More than an asymmetry of the gaze, I think we should rather speak of semi-permeability of the pictorial material. The image of moucharabieh in the traditional architecture of the Arab countries is essential. Bringing a refreshing air, making it possible to see without being seen… Jérôme Legrand's canvases have these characteristics, especially those whose most superficial layer is white, evoking an eternal spring springing from the frozen grip of winter. The architectural anchoring is sometimes underlined by a vertical monochrome band at the left edge of the canvas. We can also see the mark of a binding encouraging to turn the cover to enter a book whose content remains permanently inaccessible.

The musical dimension is also very present in the layout of the paintings. We read there tensions, relaxations, strettos, developments, variations, modulations, changes of chromatic mode, from minor to major and vice versa. Visually, some canvases appear moreover like pages of musical scores. I find there certain sheets of the manuscript of Pierre Boulez's third piano sonata and, even more, of André Boucourechliev's Archipelagos.

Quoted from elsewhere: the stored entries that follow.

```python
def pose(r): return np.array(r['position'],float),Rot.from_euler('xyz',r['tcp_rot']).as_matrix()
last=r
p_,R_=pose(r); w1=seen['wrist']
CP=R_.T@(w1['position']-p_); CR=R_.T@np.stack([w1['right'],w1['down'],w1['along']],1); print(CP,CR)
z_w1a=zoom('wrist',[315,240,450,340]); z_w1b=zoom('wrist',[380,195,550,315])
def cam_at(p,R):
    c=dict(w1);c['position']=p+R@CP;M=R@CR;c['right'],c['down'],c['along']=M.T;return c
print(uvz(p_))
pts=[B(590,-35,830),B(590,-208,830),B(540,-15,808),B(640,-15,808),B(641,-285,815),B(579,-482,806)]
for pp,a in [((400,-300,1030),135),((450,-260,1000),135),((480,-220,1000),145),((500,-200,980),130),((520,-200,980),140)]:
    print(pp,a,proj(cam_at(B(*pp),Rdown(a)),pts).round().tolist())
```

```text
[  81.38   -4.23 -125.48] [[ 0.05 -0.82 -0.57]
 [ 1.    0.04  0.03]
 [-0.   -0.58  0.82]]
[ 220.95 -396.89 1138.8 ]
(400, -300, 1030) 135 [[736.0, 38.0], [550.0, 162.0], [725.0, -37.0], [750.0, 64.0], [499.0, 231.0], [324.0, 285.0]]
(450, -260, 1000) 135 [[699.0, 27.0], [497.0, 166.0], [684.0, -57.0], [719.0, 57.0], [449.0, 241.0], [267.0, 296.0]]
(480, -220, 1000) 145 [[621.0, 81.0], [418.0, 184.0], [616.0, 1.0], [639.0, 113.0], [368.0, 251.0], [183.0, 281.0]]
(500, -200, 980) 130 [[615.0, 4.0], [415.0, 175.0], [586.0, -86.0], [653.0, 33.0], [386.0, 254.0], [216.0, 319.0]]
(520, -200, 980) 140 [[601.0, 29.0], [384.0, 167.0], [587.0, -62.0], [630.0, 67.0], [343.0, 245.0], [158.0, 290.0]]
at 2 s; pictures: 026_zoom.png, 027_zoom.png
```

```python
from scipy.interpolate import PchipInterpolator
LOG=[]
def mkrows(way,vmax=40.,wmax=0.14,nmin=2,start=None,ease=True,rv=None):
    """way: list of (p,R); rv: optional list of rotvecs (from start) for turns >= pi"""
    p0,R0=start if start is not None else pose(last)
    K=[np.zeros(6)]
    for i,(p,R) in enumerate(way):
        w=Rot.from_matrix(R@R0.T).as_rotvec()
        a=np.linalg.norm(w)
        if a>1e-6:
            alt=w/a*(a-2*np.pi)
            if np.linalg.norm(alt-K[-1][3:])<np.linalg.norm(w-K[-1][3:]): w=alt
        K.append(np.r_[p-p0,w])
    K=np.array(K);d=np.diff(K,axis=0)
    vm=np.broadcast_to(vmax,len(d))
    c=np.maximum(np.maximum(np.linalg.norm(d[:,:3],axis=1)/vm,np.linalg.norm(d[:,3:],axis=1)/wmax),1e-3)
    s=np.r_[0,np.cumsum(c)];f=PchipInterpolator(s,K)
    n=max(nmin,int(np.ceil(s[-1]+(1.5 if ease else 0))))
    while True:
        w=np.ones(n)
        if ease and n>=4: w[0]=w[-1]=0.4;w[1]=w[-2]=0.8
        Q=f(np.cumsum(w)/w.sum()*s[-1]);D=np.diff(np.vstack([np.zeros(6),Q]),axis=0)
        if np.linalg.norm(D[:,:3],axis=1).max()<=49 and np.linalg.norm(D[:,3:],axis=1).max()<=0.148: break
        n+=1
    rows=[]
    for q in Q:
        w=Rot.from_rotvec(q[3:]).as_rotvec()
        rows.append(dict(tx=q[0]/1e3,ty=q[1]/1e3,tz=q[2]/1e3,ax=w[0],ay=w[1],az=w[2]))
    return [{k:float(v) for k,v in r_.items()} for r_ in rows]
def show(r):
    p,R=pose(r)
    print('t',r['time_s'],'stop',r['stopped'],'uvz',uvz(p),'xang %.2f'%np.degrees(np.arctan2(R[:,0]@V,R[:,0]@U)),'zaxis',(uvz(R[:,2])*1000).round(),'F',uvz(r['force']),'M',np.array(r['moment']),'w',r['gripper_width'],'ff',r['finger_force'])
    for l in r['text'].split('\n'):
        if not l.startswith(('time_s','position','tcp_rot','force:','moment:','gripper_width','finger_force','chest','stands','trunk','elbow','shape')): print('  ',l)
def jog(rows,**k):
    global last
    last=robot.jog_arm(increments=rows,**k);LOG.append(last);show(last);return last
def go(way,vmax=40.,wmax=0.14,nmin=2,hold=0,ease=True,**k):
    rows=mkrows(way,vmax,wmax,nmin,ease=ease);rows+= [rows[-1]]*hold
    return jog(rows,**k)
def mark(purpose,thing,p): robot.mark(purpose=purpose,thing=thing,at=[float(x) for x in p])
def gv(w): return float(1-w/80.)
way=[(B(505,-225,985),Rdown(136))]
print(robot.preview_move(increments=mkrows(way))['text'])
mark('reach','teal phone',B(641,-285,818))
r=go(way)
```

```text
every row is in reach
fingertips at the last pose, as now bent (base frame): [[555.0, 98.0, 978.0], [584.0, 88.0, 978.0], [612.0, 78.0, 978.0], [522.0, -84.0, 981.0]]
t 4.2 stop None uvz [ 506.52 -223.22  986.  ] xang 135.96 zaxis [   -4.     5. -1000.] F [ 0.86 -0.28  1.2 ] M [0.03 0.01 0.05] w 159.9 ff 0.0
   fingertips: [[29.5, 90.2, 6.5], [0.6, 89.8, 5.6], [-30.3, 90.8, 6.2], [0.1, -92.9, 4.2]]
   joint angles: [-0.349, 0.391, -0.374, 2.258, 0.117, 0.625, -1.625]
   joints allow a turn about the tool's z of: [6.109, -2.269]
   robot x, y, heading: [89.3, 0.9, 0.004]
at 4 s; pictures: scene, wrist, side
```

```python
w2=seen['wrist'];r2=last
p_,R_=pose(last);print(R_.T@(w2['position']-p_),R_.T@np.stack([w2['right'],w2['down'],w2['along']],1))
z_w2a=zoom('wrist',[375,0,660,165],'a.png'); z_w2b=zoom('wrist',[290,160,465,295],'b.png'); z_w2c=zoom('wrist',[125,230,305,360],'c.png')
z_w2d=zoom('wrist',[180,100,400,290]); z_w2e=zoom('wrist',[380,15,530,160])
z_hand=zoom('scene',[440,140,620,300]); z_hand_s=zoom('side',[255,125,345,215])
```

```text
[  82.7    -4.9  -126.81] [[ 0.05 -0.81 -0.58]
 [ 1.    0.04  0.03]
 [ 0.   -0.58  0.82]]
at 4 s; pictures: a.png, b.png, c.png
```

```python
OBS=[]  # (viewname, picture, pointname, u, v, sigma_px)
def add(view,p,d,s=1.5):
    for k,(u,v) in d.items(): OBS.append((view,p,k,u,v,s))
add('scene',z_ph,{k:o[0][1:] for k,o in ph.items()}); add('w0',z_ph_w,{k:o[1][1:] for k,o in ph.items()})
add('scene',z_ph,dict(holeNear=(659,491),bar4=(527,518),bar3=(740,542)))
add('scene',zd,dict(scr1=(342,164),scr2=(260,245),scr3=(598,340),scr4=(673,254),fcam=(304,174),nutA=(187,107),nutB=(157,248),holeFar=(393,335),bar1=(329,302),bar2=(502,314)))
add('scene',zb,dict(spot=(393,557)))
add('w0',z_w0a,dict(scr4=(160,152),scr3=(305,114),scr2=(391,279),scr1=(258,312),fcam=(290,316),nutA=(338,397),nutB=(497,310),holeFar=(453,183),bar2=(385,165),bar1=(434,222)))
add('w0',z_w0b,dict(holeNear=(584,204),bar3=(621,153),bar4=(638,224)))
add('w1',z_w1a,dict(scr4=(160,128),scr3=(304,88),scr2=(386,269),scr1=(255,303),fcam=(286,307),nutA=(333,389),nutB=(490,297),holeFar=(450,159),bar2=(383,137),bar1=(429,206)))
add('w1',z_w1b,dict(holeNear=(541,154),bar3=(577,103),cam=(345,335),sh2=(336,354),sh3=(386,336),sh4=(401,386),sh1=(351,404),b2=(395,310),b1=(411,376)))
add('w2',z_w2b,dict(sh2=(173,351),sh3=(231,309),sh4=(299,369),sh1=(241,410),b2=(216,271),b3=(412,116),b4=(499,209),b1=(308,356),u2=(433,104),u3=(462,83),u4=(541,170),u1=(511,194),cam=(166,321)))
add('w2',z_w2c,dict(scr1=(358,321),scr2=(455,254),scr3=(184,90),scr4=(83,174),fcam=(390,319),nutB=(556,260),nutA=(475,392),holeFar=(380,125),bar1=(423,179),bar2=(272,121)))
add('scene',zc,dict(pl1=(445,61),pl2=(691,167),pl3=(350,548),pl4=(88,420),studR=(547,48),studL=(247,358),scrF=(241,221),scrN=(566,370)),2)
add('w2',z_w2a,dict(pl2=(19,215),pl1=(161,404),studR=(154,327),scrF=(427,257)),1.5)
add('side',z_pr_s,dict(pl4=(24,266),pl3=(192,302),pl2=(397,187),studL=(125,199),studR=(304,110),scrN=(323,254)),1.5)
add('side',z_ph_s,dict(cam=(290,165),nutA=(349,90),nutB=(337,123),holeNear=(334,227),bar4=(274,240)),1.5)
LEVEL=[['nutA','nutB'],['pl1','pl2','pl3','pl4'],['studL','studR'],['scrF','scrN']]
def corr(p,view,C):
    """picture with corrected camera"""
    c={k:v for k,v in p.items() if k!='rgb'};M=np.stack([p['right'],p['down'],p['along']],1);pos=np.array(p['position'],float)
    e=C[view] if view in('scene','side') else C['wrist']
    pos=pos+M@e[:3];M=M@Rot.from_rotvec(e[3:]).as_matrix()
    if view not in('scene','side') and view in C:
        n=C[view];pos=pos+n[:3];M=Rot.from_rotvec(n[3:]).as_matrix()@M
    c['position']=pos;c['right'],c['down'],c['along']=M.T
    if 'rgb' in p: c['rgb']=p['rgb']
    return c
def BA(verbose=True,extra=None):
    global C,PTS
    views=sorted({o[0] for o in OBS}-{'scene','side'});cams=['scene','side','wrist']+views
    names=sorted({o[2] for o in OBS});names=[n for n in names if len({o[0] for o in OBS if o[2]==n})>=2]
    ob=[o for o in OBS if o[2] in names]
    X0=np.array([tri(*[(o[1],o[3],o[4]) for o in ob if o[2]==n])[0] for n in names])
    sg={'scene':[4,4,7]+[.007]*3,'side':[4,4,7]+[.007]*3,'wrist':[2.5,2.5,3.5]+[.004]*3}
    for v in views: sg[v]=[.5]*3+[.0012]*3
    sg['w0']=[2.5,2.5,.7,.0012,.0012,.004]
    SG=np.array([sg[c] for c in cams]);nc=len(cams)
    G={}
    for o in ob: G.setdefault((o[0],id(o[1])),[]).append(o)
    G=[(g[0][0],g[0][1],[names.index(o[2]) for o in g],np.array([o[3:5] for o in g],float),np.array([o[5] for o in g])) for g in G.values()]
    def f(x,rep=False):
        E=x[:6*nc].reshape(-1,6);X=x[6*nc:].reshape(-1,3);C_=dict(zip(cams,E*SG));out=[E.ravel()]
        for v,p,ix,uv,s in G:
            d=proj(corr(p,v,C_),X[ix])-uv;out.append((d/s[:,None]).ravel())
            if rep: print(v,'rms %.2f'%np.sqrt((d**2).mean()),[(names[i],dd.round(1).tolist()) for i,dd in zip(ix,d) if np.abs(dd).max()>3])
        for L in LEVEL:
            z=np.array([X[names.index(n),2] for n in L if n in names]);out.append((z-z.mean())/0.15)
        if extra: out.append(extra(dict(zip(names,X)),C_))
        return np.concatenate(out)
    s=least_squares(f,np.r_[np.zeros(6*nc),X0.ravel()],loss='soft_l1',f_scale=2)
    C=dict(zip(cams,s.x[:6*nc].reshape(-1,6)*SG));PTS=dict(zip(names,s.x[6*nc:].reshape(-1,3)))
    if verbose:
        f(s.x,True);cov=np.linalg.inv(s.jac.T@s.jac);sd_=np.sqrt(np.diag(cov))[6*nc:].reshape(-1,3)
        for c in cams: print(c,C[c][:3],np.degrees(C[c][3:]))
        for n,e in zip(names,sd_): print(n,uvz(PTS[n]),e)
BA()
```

The notion of archipelago is moreover very intimately linked to the painting of Jérôme Legrand, with its ambient humidity and its emergence from buried reliefs like so many islets, reefs, accidents that catch and hold the eye ... to sink… The song of the Sirens…

Opacity and transparency… To hide to better reveal… To reveal to manifest an occulted truth… This is what is at stake in his painting.